A good starting point might be a more forceful recognition of the growing importance of the knowledge economy and the creative industries at its heart. That means acknowledging that Australian arts and culture cannot be understood or fostered without locating them within this broader context.

I'm not convinced Labor has re-established itself enough to be ready for government again and now having a real opponent in Turnbull may make it necessary for them to rethink what they stand for in a more fundamental way. The Labor Party may possibly announce its arts policy soon, an updated version of Creative Australia, and this will offer an opportunity to judge where it stands.

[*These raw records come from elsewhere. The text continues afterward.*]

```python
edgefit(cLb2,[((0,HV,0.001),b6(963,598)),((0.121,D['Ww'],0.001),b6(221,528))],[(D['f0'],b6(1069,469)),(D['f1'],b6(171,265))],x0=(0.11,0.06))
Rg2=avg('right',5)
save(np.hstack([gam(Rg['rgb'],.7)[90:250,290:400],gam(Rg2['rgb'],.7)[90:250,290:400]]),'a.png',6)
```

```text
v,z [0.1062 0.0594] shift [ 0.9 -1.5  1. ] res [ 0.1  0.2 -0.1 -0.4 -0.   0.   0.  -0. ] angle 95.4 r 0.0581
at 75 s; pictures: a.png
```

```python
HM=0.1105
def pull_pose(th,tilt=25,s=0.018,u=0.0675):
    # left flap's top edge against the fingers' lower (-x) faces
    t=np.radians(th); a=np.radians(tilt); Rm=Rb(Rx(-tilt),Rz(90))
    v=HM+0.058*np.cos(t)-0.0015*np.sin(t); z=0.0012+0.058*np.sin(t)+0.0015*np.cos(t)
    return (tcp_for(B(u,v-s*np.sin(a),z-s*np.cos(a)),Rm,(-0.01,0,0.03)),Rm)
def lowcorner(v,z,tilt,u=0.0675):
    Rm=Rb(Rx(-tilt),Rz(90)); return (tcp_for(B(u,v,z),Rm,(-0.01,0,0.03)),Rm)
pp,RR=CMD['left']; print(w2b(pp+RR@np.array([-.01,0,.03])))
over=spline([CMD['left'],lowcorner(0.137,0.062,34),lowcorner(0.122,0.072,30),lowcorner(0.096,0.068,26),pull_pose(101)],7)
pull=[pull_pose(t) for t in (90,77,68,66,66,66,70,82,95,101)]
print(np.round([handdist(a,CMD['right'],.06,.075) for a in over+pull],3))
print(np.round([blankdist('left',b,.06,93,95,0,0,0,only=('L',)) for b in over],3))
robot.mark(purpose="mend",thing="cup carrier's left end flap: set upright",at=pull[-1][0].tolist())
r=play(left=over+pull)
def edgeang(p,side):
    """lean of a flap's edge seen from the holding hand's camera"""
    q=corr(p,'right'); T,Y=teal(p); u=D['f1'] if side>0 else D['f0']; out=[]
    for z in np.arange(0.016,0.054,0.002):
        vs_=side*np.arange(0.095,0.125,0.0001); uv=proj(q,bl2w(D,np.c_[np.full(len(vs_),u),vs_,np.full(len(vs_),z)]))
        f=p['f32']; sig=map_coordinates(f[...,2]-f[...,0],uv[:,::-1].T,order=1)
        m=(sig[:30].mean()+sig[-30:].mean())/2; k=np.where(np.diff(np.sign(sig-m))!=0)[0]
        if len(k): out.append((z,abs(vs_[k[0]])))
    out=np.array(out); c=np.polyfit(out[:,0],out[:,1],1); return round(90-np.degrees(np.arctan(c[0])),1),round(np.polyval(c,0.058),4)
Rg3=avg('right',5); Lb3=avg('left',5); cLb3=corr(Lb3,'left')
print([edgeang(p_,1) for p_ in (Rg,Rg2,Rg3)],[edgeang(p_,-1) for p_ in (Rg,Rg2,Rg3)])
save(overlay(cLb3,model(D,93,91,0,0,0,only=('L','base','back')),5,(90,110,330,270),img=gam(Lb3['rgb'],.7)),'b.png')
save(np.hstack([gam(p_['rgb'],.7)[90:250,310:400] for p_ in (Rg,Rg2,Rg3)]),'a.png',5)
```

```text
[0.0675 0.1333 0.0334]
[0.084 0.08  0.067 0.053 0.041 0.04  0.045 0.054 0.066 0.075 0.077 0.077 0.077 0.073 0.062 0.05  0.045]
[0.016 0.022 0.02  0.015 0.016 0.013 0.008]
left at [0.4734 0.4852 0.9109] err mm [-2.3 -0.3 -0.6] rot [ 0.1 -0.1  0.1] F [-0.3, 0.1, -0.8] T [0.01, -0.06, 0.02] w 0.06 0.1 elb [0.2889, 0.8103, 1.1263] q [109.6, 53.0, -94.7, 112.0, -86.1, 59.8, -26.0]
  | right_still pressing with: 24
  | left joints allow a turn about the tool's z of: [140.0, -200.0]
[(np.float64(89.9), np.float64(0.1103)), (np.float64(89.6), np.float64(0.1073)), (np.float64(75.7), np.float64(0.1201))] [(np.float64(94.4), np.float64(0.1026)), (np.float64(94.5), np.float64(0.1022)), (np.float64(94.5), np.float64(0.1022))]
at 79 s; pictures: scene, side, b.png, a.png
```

Until the last fortnight whether we would see anything comparable from the Liberal Party seemed doubtful, given the way much of its version of arts support seemed to be little more than a personal playground for Senator Brandis. It will be an interesting 12 months ahead as we see where everyone and anyone stands on support for Australia’s arts, culture and creative industries. Meanwhile the world evolves to make them more and more central and essential to our future.

Postscript
Following the Ministerial reshuffle announced by Malcolm Turnbull two days ago there are still outstanding issues. I don’t think the move of the Ministry for the Arts to Communications will necessarily address the problem created by the transfer of substantial chunks of funding from the Australia Council to the new National Program for Excellence in the Arts within the Ministry for the Arts. Unlike the Labor Party the Coalition had traditionally not been keen on statutory bodies, preferring to keep tighter control through departments. Naturally departments also like this and are inclined to brief new Ministers in support of this position.

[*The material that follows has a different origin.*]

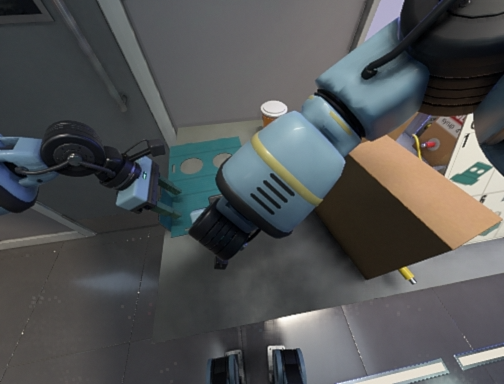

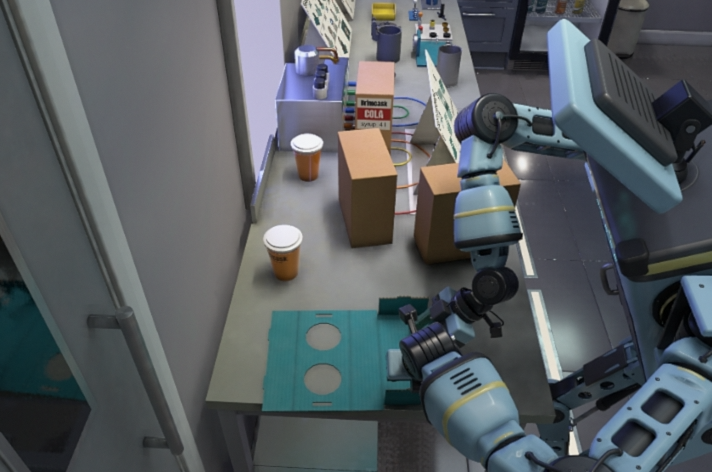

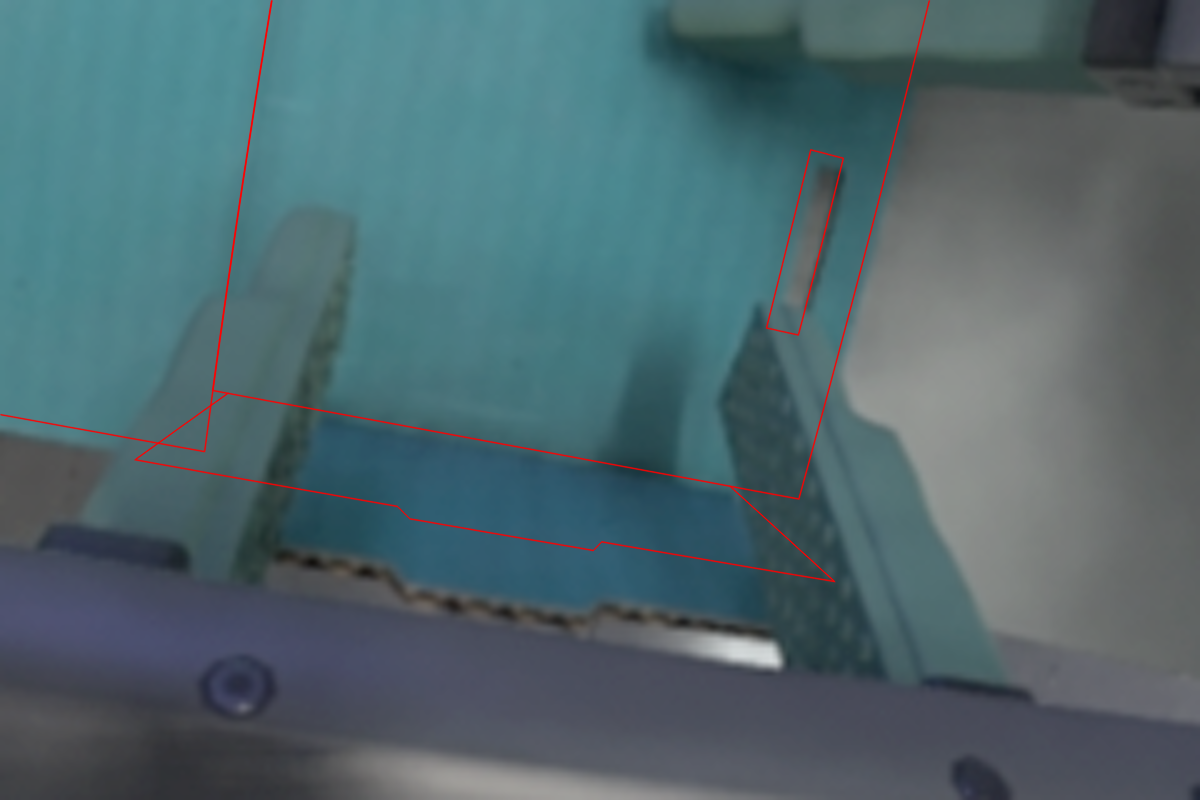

There are several factors in favour of a successful reversal of the transfer. Firstly it was not a Government position but simply a personal initiative by Brandis, delivered through administrative changes with no change to the overall Budget. Secondly a new Prime Minister has enough battles to fight – including with the ideologues within his own party – and is unlikely to seek more, especially with a constituency he is sympathetic to and which is good at communications in the lead up to an election. With the Labor Party promising to reverse the transfer, minimising small points of difference like this could be of value as Turnbull’s approval rating inevitably starts to slide once the honeymoon period recedes. A new Minister, especially one being promoted, will want to get off on the right foot at the start.

On the other hand, for just this reason, Turnbull may be reluctant to antagonise Brandis over something that is not a government priority, needing all the allies he can keep. It will be interesting to see which way the new Minister moves. If a reversal is to happen it will be now or never.

See also

Quadruple whammy – the long-running factors that together threaten our cultural future 
‘The real danger for Australia’s arts and culture is not funding cuts but steady, unending neglect. The decline of Government arts and culture support can be attributed to four long-running factors. This I call a quadruple whammy, caused by lack of indexation, the cumulative effect of ‘efficiency dividends’, the trend towards project funding rather than operational funding and falling behind as the population and economy expands’, Quadruple whammy – the long-running factors that together threaten our cultural future.

The big picture and long view – creating a cultural future
‘The never-ending election campaign that became the never-ending election tally has turned into the unpredictable second term government. What does this new world of fragmented politics mean for Australian arts and culture and the organisations, artists and communities which live it and advance it? There are a series of major factors which are hammering arts and culture organisations. These intersect and mutually reinforce one another to produce a cumulative and compounding long term disastrous impact. All this is happening in a context where there is no strategic policy or overview to guide Government. It is critical for the future that the arts and culture sector think broadly about arts and culture, build broad alliances and partnerships, never forget its underlying values and draw on its inherent creativity to help create a society based firmly on arts and culture’, The big picture and long view – creating a cultural future.

Election mode for Australian arts and culture – a policy-free zone?
‘A policy and the understanding of issues that leads to its adoption, provides arts and culture with a stature that underpins funding by providing a rationale for support. Otherwise funding will always be ad hoc and insecure, piecemeal, project-based, intermittent and at the mercy of whim and fashion. We have to get arts and culture to the stage where it is seen like public health or education and debated accordingly’, Election mode for Australian arts and culture – a policy-free zone?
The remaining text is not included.